Rapid microwave-assisted distillation–precipitation polymerization for the synthesis of magnetic molecular imprinted polymers coupled to HPTLC determination of perphenazine in human urine

Abstract

Microwave-assisted distillation–precipitation polymerization (MWDPP) for the synthesis of magnetic molecularly imprinted polymers (MMIPs) under atmospheric pressure is reported. The suggested synthesis methodology is fast and was performed in two steps. In the first step, methacrylic acid (MAA)-coated Fe₃O₄ (Fe₃O₄@MAA) was prepared under a nitrogen atmosphere for about 30 min at 60 °C using a maximum microwave power of 400 W. In the second step, the Taguchi orthogonal array was used to design experiments for optimization of the MMIP's synthesis at 82 °C (500 W), having considered sorption capacity for the template as the response.

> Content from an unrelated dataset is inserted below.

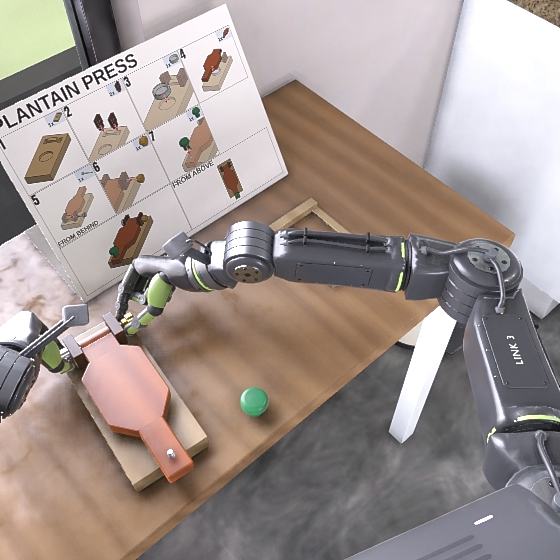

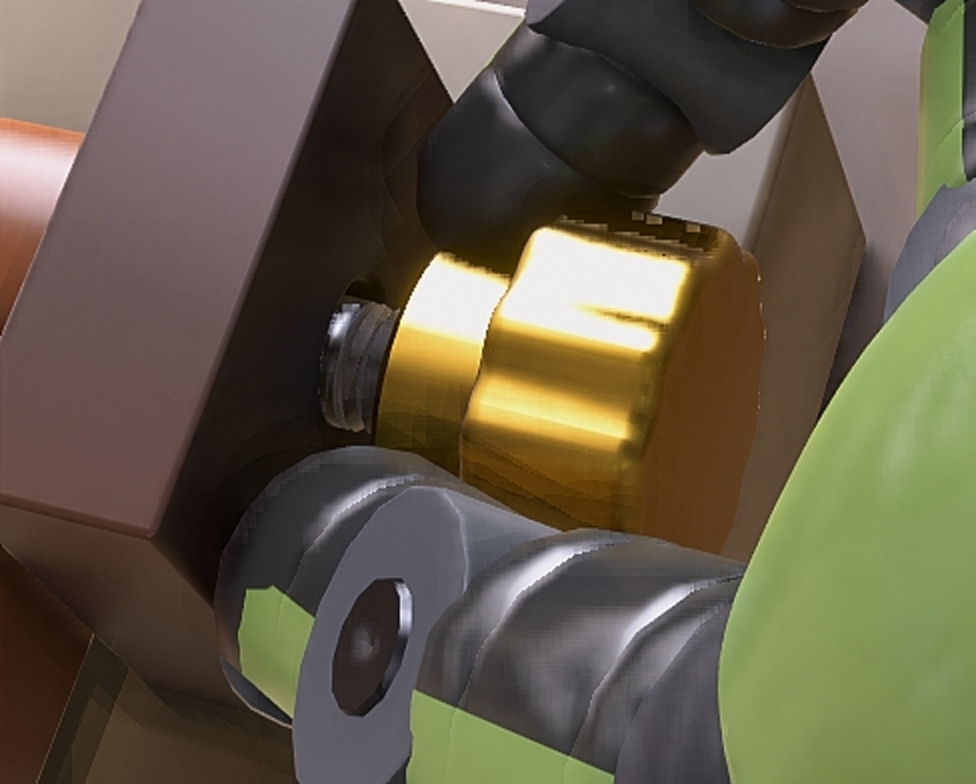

In Taguchi design, three factors including the amount of Fe₃O₄@MAA, the template to monomer ratio, and the MAA to cross linker ratio at three levels were considered. Under optimal conditions, MMIPs were synthesized in 60 minutes. Different microscopic, spectroscopic, and thermal methods were used to evaluate the MMIPs. The results illustrated the formation of mono-dispersed, highly-selective super paramagnetic MMIPs with a mean size of 13 nm, an adsorption capacity of 86.84 mg g⁻¹, and an imprinting factor of 5.39 with fast adsorption and desorption kinetics for perphenazine (PPZ) as the template. Finally, the as-prepared MMIPs were used for pre-concentration and cleanup of PPZ in urine, without any treatment, coupled to high performance thin layer chromatography equipped with a photodiode array detector (HPTLC-PDA). Under optimized conditions, the calibration curve was linear in the range of 2.5–50 ng spot⁻¹ (R² = 0.9938) with the detection limit of 0.56 ng per spot⁻¹. Parameters affecting the analytical performance of HPTLC were also optimized. A correction factor was introduced and compared with the internal standard to improve the precision and reliability of the HPTLC results. Spiked urine samples were analyzed after preconcentration. The HPTLC-PDA results were in good agreement with the corresponding high performance liquid chromatography coupled with photodiode array detection (HPLC-PDA) as a standard method.